Quercetin also shows promise as a potent antioxidant and natural anti-inflammatory, as illustrated in the How Does Quercetin Work section above.

Through these mechanisms of action, the plant compound may indirectly reduce the risk of cancer by promoting cellular longevity, reducing oxidative stress, and regulating the immune system.

Allergy Relief

Quercetin also shows an ability to reduce allergic response. In a 2016 article published by the peer-reviewed journal Molecules, authors note quercetin demonstrated efficacy as a histamine inhibitor.

In animal studies, quercetin has been shown to exacerbate kidney damage. This is particularly dangerous for individuals who currently take prescription medications that are known to be damaging to the kidneys.

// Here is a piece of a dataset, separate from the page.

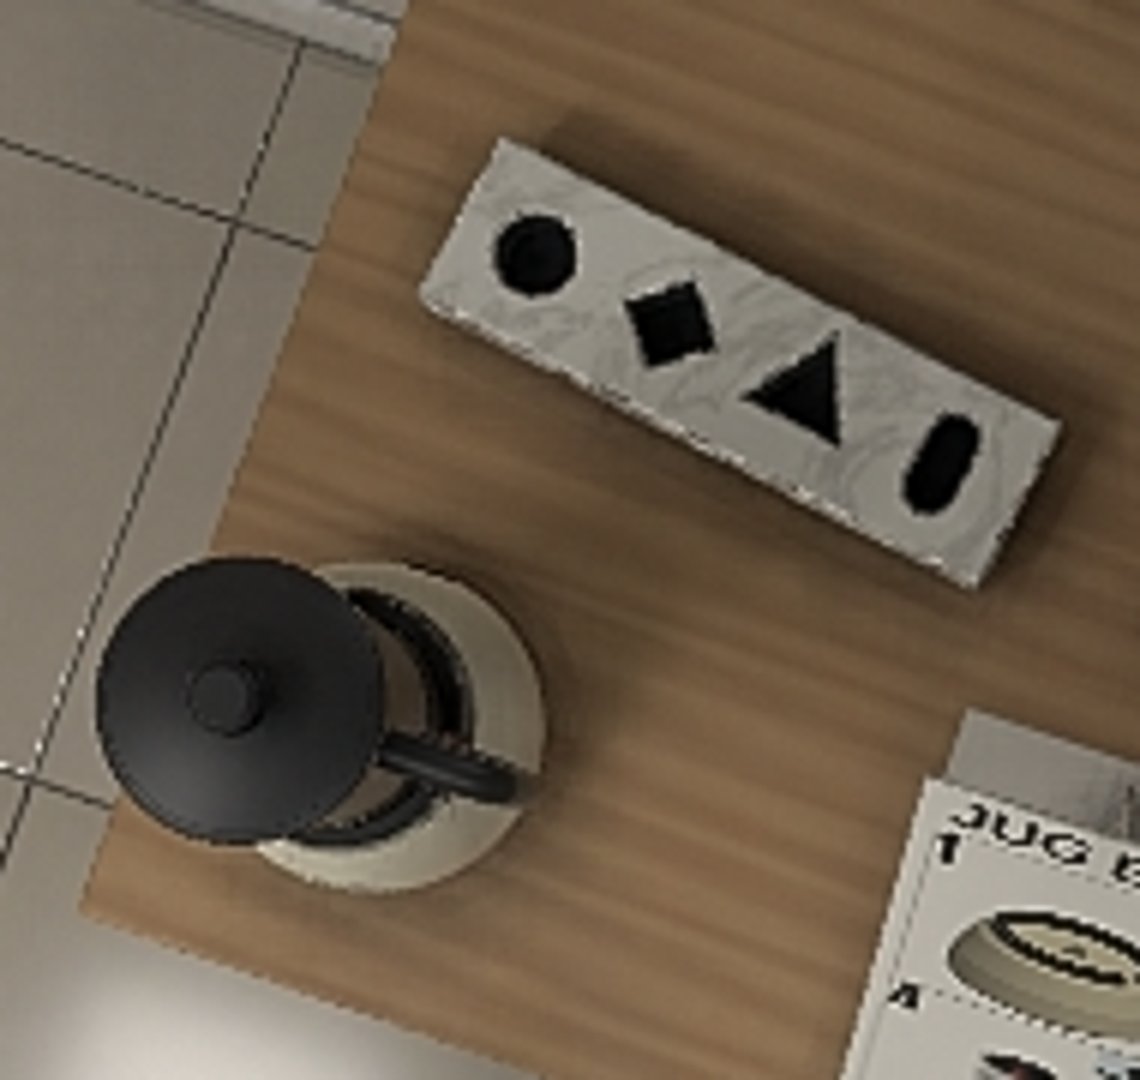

Quercetin exhibits several adverse reactions with common prescription drugs, including:

• Quinolone (antibiotics): Synergies may amplify effects
• Cyclosporine (Neoral, Sandimmune): May reduce bioavailability and lessen effects
• Any medication that is broken down by the liver, including Cytochromes P450 2C9, P450 2D6 (CYP2D6), and P450 3A4 (CYP3A4): May affect how the liver processes these drugs and cause corresponding changes in effects and side effects
• P-Glycoprotein substrates and other medications mediated by pumps in cells: May reduce delivery of medication into cells and inhibit effects
• Warfarin (Coumadin): May interfere with warfarin therapy, resulting in increased risk of bruising or bleeding
• Losartan (Cozaar) and other antihypertensive drugs, including thiazide diuretics, calcium channel blockers, ACE inhibitors, angiotensin II receptor antagonists (ARBs), and beta blockers: May cause dangerous decreases in blood plasma concentration
• Midazolam (Versed): May cause adverse interactions
• Pravastatin (Pravachol): May increase the effects of this statin
• Diclofenac (Voltaren): May have adverse effects on metabolism and utilization of this common arthritis medication
• Quetiapine (Seroquel): When taken together, quercetin may increase the effects of this prescription medication
• Diabetes medications: Taking both quercetin and diabetes medications may cause dangerous drops in blood sugar. This includes standard insulin medications for type 1 diabetes, as well as medications for type 2 diabetes like alpha-glucosidase inhibitors, biguanides, dopamine agonists, DPP-4 inhibitors, GLP-1 receptor agonists, meglitinides, SGLT-2 inhibitors, sulfonylureas, and thiazolidinediones.